The Republican Party in the United States has been thrown into deep reflection over its relationship with Donald Trump, following a partisan vote in the Senate that absolved the former president of responsibility for a deadly mob attack on the Congress on January 6th.
In an impeachment hearing followed around the world, the Senate failed - along party lines - to reach the two-thirds vote margin needed to convict Mr Trump.
Seven Republicans voted with the Democrats in a 57 to 43 split, 10 votes short of the required 67.
It was the controversial ex-president’s record second impeachment hearing and again escaping conviction which this time would have banned him from running for the presidency again.
The depth of soul searching amongst Republicans over their party's future comes as Mr Trump is now strategising for another presidential run in 2024.
That splintering, already evident with key former allies distancing themselves from their erstwhile leader, was brought into sharp focus with an unequivocal condemnation of Mr Trump by Senate minority leader Mitch McConnell.
Shortly after he voted to acquit him, Mr McConnell launched a blistering attack on Mr Trump accusing him of being “practically and morally responsible” for the mob attack.

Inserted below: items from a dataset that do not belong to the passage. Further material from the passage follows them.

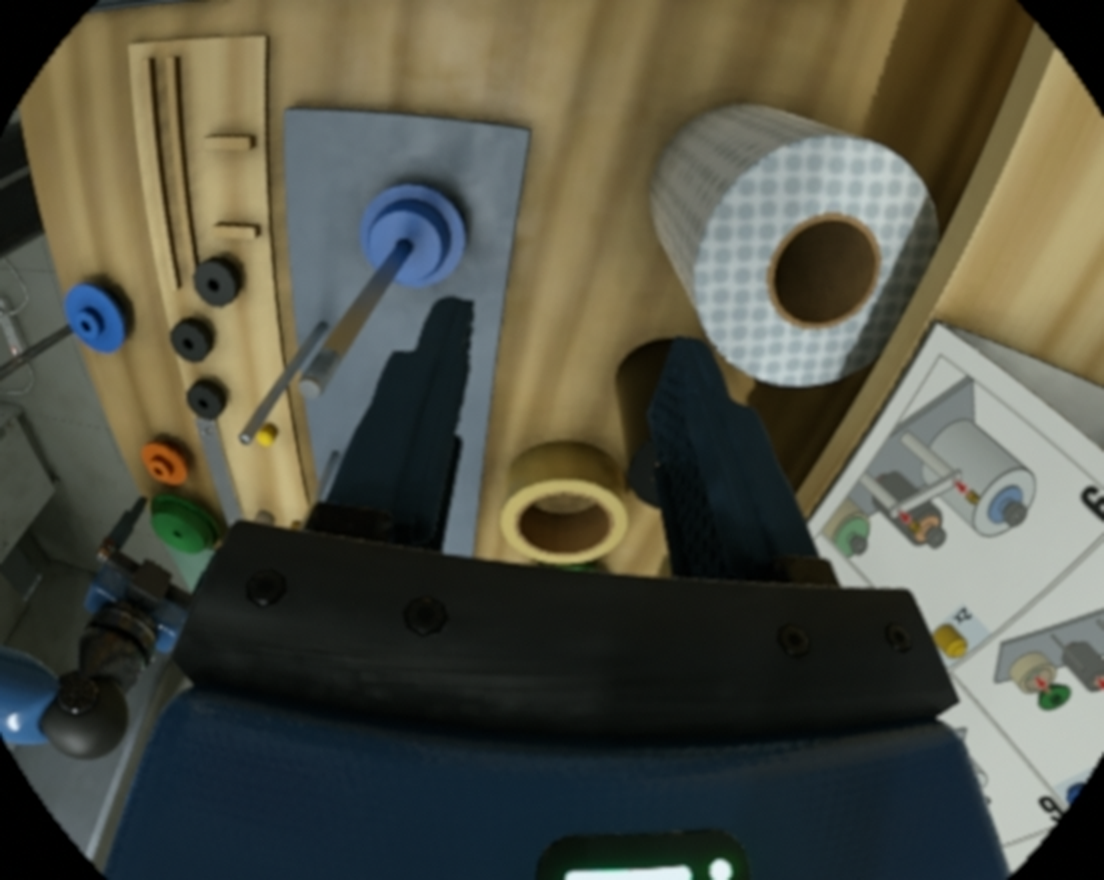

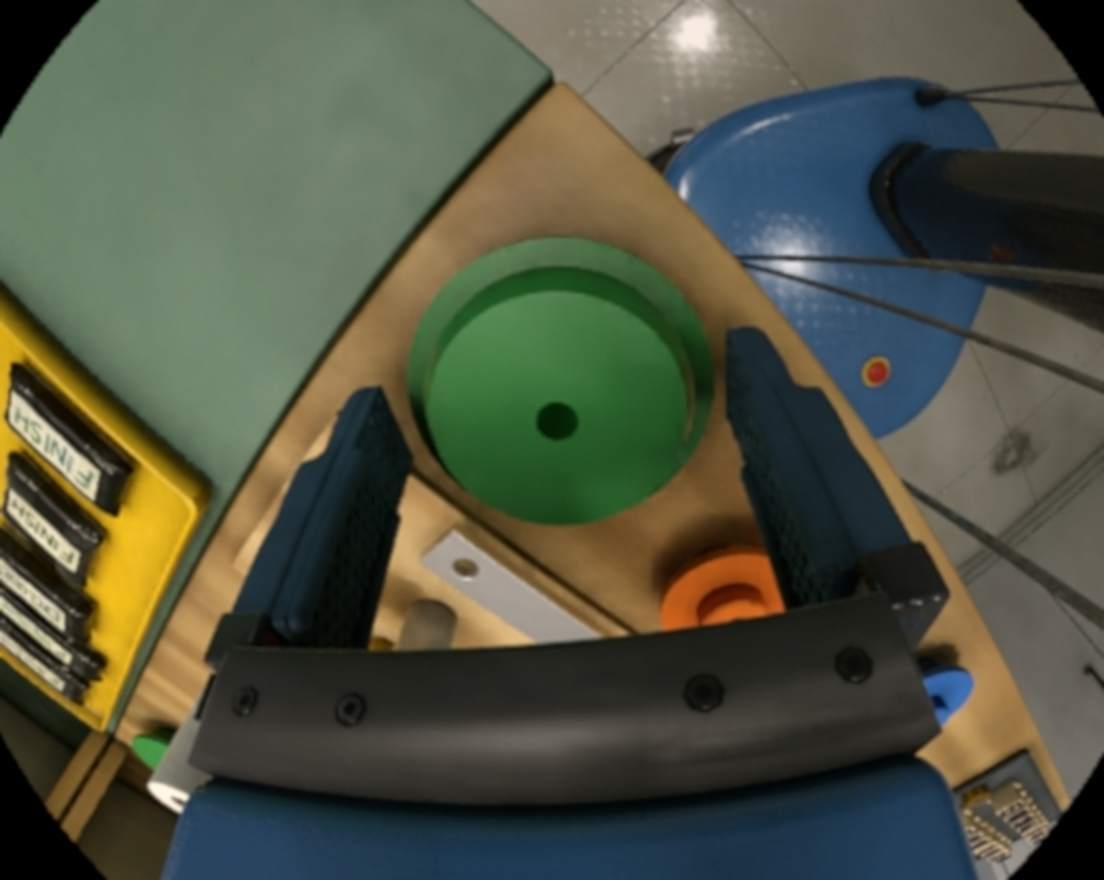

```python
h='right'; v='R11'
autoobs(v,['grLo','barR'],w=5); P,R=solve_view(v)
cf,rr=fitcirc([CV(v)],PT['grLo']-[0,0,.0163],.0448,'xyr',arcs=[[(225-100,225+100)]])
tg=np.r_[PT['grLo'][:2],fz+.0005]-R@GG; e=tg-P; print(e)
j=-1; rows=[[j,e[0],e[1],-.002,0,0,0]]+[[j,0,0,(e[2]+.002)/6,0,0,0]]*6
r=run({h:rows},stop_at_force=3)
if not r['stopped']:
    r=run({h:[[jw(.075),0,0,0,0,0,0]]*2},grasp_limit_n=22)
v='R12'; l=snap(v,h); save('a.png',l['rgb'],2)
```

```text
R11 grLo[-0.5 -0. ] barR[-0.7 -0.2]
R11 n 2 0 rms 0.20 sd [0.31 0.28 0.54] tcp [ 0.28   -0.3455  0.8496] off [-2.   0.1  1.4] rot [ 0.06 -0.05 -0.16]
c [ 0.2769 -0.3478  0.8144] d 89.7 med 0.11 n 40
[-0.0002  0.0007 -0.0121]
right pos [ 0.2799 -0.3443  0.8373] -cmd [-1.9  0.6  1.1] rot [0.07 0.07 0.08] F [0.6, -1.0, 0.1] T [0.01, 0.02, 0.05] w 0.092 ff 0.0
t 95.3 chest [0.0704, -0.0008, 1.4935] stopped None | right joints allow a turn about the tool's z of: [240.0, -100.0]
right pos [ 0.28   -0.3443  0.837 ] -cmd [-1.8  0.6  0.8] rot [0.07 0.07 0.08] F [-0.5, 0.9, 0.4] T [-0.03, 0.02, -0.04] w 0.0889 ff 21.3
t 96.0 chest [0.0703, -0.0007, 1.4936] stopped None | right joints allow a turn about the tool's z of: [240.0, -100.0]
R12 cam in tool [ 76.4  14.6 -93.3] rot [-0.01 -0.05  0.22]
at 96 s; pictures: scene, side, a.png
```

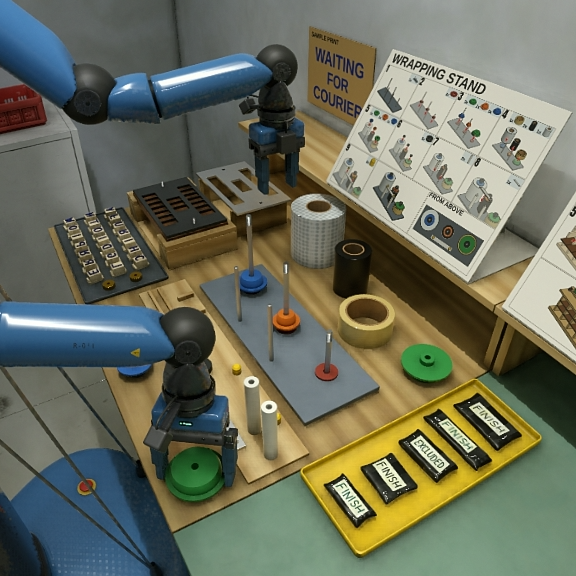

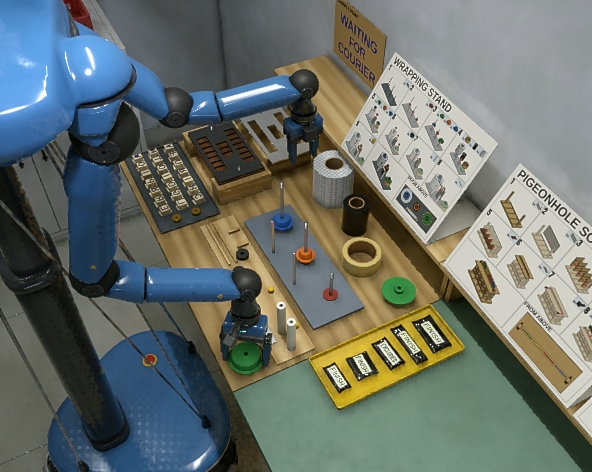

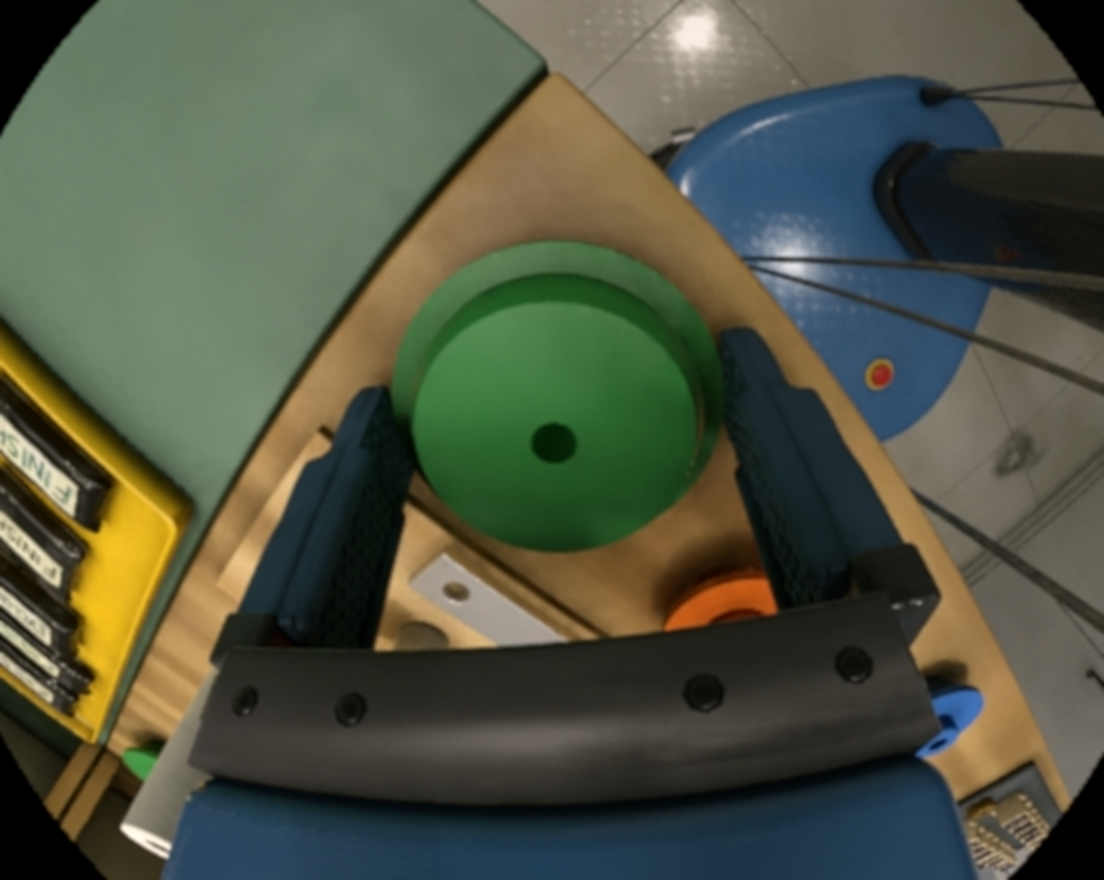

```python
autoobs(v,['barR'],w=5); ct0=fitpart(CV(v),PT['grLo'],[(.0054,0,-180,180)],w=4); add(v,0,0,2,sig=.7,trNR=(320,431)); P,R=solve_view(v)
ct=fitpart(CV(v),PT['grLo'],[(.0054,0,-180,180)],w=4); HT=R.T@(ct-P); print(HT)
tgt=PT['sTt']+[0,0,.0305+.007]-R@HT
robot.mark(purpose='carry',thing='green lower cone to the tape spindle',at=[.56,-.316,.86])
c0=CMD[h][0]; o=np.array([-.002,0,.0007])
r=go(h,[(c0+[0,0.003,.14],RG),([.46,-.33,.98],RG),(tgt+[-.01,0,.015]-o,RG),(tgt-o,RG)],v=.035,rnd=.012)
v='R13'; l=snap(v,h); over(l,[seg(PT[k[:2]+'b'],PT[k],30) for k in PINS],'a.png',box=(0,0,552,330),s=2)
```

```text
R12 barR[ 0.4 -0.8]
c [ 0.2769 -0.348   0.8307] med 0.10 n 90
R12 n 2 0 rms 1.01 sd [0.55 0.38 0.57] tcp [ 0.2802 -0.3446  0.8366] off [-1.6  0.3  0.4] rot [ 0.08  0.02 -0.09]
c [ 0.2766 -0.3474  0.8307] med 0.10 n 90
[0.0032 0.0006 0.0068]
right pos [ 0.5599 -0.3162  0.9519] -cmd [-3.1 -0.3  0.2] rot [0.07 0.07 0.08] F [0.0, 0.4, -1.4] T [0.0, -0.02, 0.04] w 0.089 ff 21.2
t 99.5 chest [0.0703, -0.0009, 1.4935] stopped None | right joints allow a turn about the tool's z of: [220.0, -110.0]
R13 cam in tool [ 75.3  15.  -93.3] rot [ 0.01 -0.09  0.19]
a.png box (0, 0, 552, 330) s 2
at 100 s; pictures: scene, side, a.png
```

“They did this because they’d been fed wild falsehoods by the most powerful man on earth because he was angry he lost an election,” he stated despite casting the equivalent of a "not guilty" verdict.
Continuing his condemnation of the former president's instigation of the attack, Mr McConnell said: "He did not do his job. He didn't take steps so federal law could be faithfully executed and order restored."

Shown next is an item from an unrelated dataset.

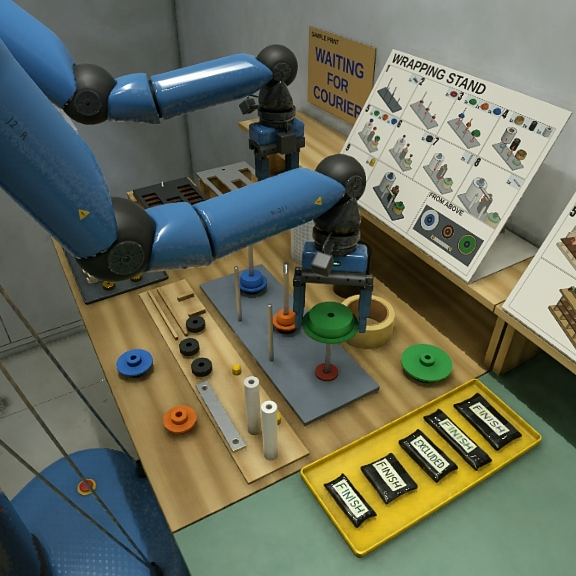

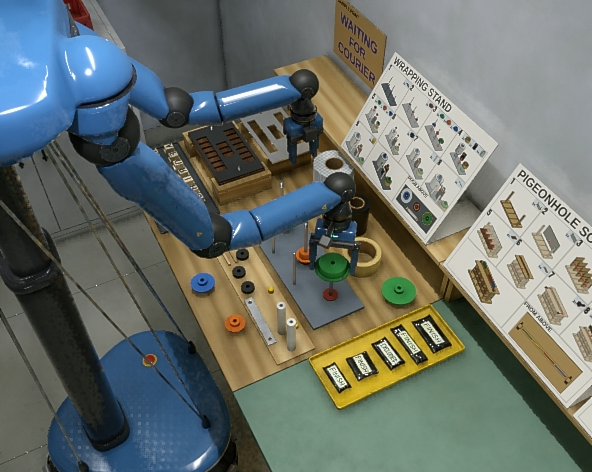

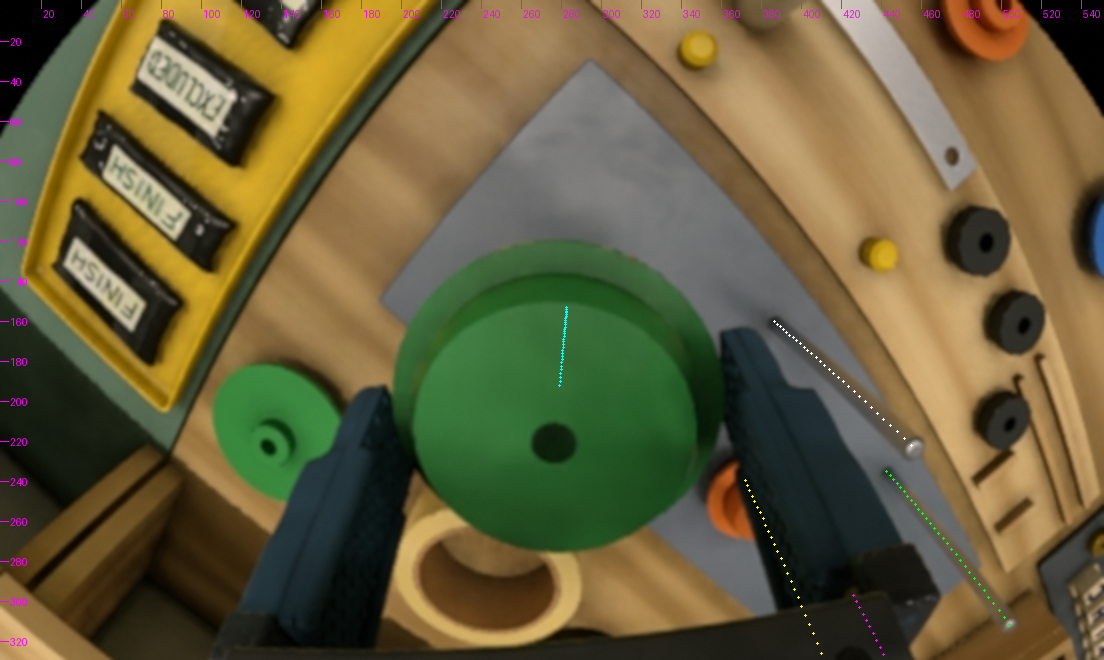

Despite that, Mr McConnell said Trump was not "constitutionally eligible for conviction" as he had already left office by the time of the hearing.
However, it was Mr McConnell, then as Senate majority leader, who had blocked an attempt by the Democrats to hold the impeachment hearing before he'd left office.
An emboldened Donald Trump said after the acquittal, "I always have, and always will be a champion for the unwavering rule of law, the heroes of law enforcement, and the right of Americans to peacefully and honourably debate the issues of the day without malice and without hate.”
Meanwhile, President Joe Biden has decried the outcome of the process which led to his political nemesis being let off the hook.
"Even those opposed to the conviction, like Senate Minority Leader McConnell, believe Donald Trump was guilty of a 'disgraceful dereliction of duty' and 'practically and morally responsible for provoking' the violence unleashed on the Capitol," Mr Biden said.
In a statement after the acquittal, he added: "This sad chapter in our history has reminded us that democracy is fragile. That it must always be defended. That we must be ever vigilant. That violence and extremism has no place in America. And that each of us has a duty and responsibility as Americans, and especially as leaders, to defend the truth and to defeat the lies."